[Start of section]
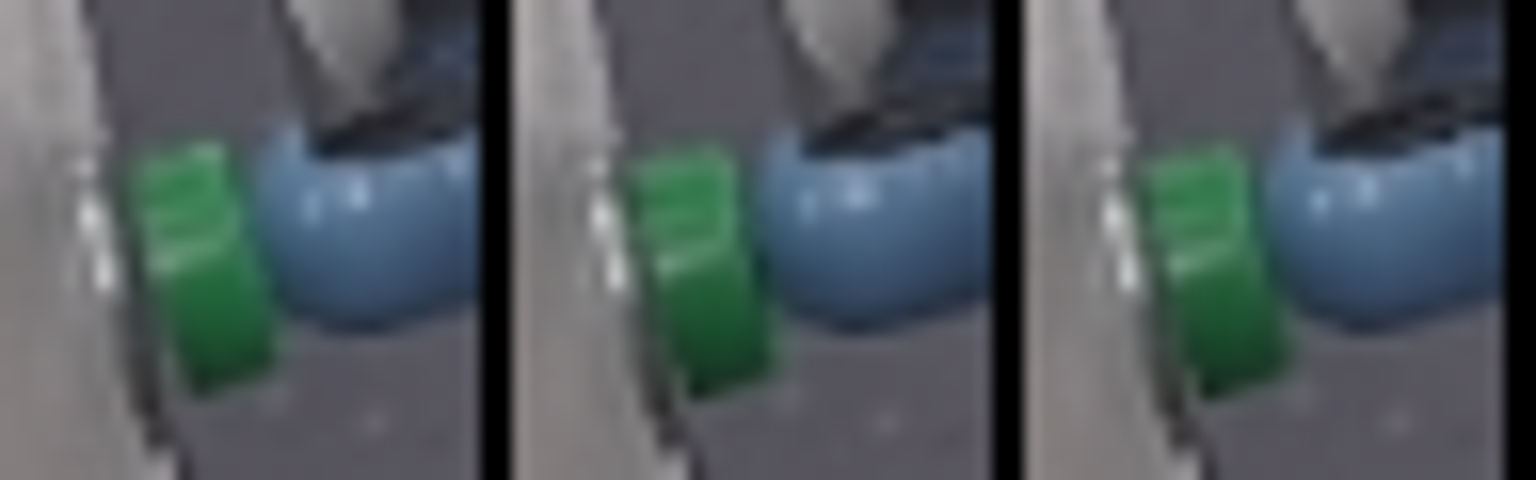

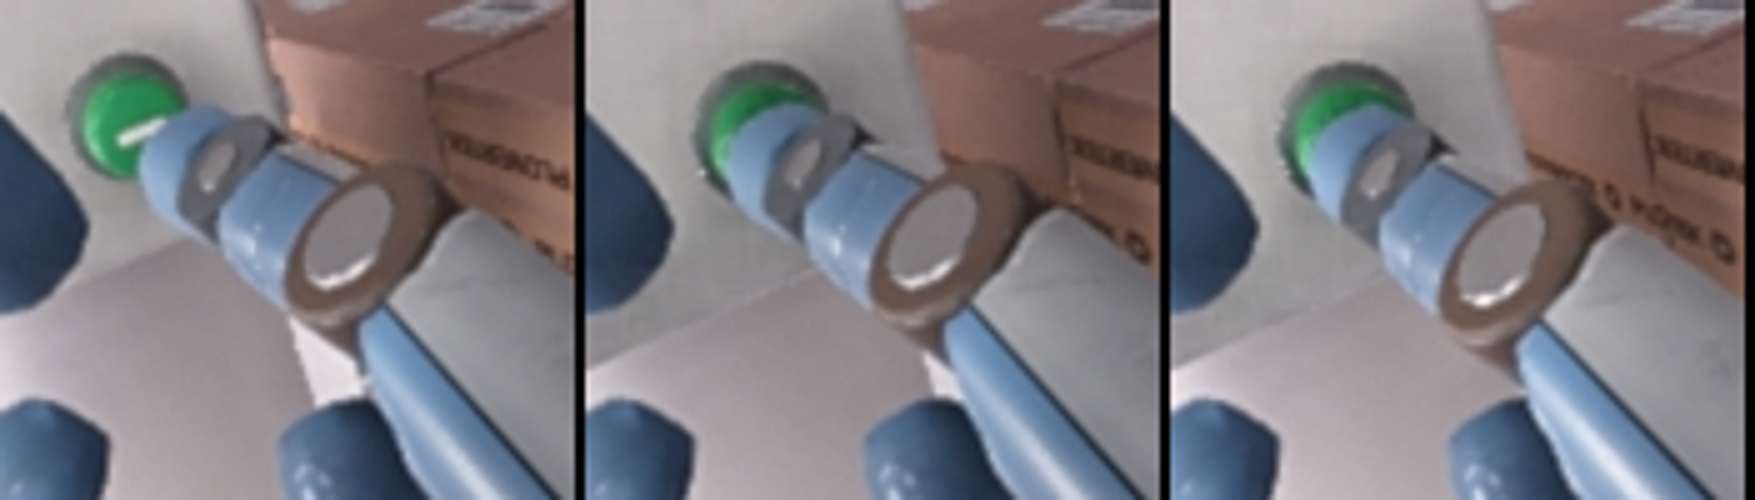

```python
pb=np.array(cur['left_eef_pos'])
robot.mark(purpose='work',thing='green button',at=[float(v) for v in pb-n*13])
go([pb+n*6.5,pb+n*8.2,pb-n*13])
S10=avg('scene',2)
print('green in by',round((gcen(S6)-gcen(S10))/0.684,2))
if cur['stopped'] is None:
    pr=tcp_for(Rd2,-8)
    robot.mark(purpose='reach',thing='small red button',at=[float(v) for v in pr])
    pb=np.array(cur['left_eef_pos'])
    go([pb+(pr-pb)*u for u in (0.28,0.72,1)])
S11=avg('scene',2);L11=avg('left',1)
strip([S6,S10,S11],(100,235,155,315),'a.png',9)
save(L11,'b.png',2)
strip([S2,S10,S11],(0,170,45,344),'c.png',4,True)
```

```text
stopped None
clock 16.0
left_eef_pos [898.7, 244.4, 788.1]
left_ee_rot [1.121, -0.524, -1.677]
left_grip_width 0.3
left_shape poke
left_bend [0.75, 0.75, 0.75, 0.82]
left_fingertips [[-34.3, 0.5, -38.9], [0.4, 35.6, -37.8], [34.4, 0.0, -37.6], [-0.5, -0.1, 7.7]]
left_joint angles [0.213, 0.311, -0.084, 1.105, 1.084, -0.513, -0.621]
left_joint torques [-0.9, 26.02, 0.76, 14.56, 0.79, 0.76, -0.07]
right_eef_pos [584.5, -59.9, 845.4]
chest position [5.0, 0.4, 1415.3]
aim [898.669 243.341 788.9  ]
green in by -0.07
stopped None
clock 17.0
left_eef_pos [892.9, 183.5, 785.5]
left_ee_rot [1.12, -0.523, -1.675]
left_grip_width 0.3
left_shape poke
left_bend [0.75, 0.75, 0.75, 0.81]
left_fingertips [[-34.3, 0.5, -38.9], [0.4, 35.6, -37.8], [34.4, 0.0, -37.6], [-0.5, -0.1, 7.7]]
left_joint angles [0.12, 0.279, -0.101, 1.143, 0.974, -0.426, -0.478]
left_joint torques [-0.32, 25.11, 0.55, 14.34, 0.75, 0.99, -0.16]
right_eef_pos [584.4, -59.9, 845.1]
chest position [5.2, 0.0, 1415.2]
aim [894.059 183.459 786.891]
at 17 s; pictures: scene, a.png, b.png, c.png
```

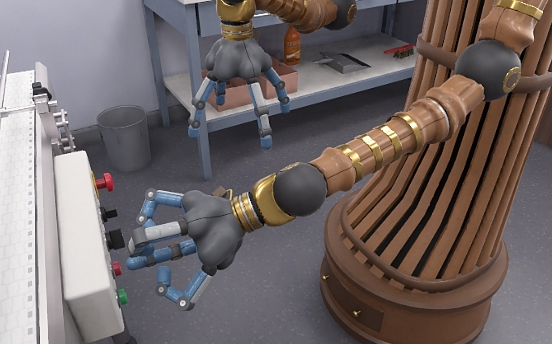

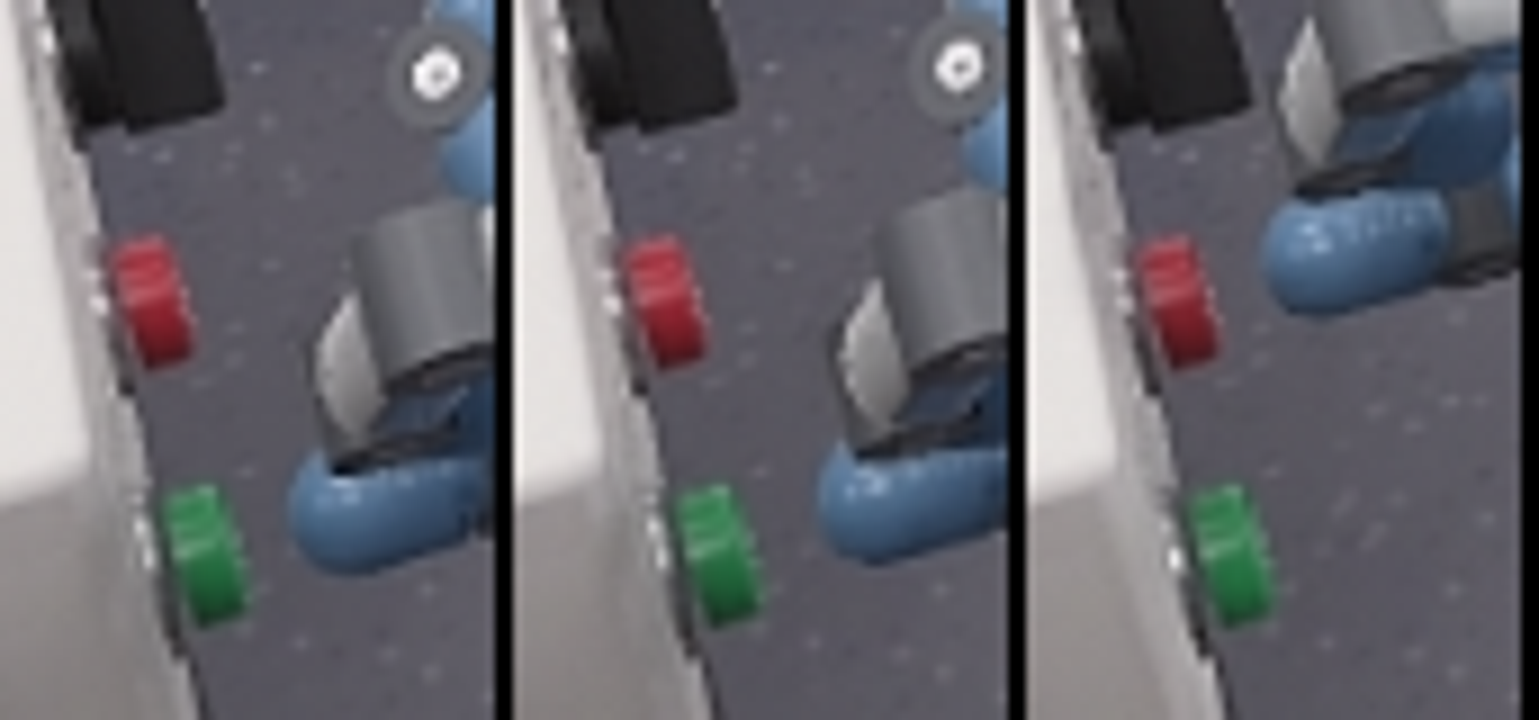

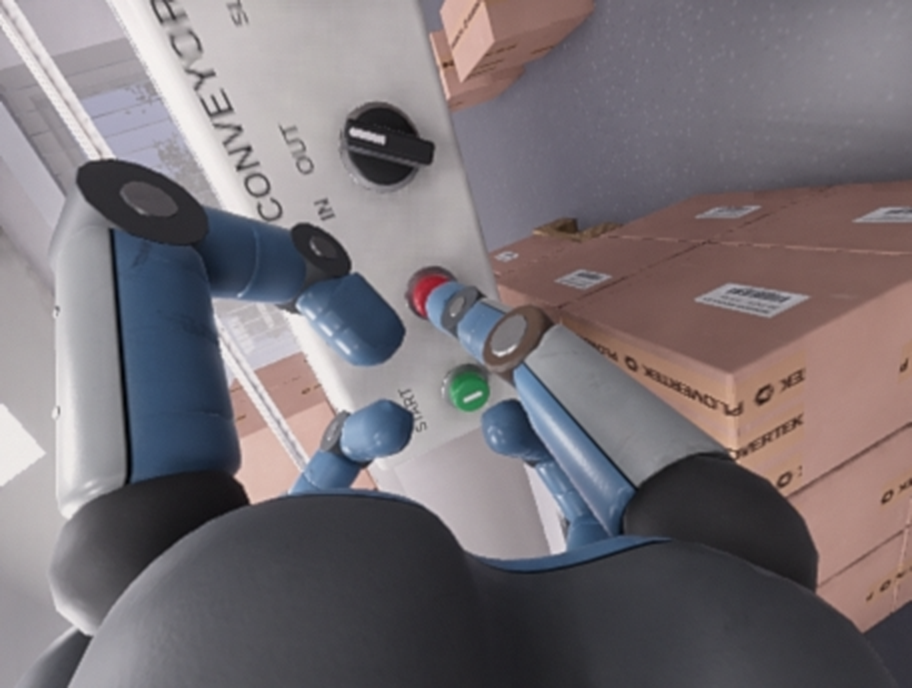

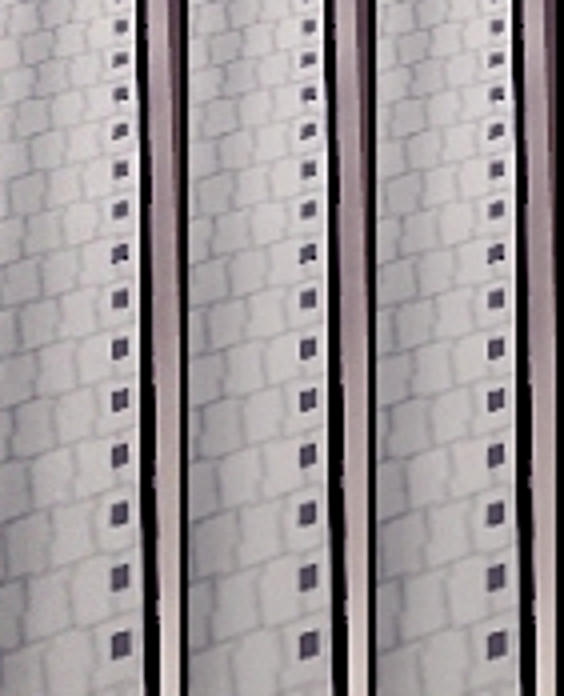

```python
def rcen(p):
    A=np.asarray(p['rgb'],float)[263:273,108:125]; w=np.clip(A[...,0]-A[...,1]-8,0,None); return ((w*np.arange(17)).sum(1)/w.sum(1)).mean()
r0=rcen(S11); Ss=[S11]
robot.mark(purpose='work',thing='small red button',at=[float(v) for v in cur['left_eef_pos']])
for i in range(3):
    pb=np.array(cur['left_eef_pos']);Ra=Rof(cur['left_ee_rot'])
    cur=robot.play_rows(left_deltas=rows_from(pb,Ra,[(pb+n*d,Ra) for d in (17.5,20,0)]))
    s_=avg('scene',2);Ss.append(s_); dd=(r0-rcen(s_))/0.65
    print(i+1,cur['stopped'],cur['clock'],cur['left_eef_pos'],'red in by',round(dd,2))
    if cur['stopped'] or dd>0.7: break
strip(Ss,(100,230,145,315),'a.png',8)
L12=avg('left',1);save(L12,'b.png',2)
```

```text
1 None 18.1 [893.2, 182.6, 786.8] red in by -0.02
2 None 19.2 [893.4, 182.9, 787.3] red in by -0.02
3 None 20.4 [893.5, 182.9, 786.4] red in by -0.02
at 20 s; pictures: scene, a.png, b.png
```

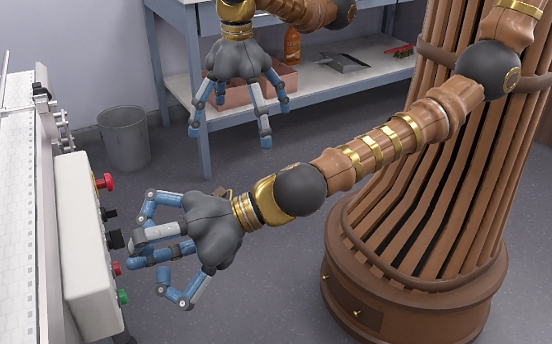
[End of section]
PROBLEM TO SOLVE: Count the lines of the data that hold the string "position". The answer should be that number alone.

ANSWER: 2